People then were rising upward,

feeling not far from heaven or from gods.

In Tibet, I truly felt close to the sky.

So to search for ideals and illusions felt natural.


But when I came back from Tibet to ordinary life—

back to the marketplace—

that became an important transformation for me.

Because it was only after Tibet

that I realized how important daily life was.

I had gained the experience of life itself.


What do I mean by “the experience of life”?

In Tibet I went into uninhabited areas.

I won’t go into detail—there isn’t time—

but things like witnessing sky burials—

those experiences at such a young age changed my worldview.
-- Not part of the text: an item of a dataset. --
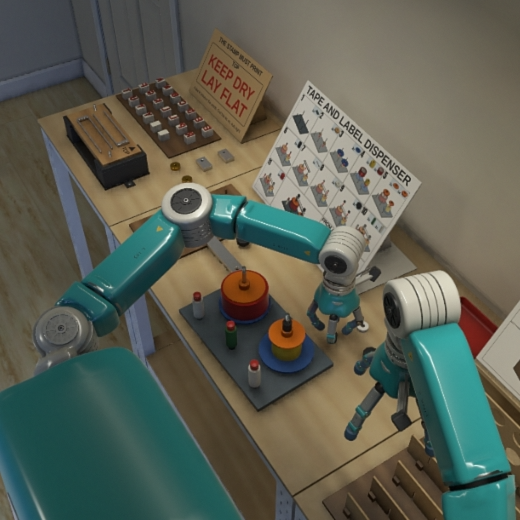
I went from always wanting to fly

to realizing I had to land on the ground.

Because you feel how short life is,

how small each person is within the great cycle of existence.



So when I returned to ordinary life,

I became more grounded than before Tibet.
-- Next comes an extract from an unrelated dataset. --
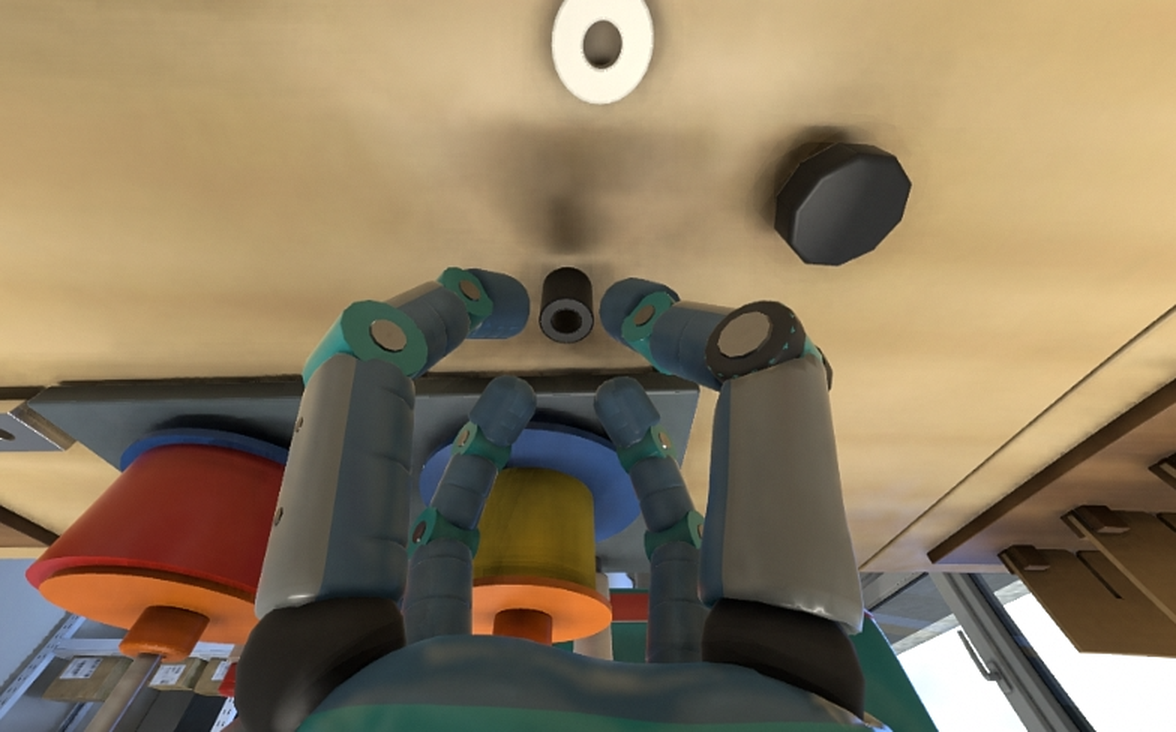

Toward life and toward friends,

I no longer felt the need for distance or separation.

I came to another extreme—

amusing myself again,

playing with life, finding joy.


Everyone, no matter how deep, has humor inside;

some hide it, some express it directly.


My paintings from that time were again cross-boundary, alternative.


In the 1990s, most people wanted “higher,” grander, more avant-garde art.

But I suddenly shifted from a radical artist back to the essence of life—

looking around me,

turning conflicts into humor,

giving things a sense of joy.

That had to do with my experiences.


I thought: always frowning isn’t good—

the result will be tragic, whoever you are.

So life should make you happy.

If people influence each other with joy,

the world will be calmer.


Whatever your role, whatever troubles you have,

you can transform them somehow.

For me, painting does that—

it’s the best outlet for my emotions.



Then came another change.

By then I was around forty.

People at forty often feel nostalgia.

And life—everything around me—was changing fast.

I felt my old memories and present life mixing,

somehow connecting.


We already had entertainment—massage, cupping, things like that.

But I felt that for people like me,

all entertainment carries something positive.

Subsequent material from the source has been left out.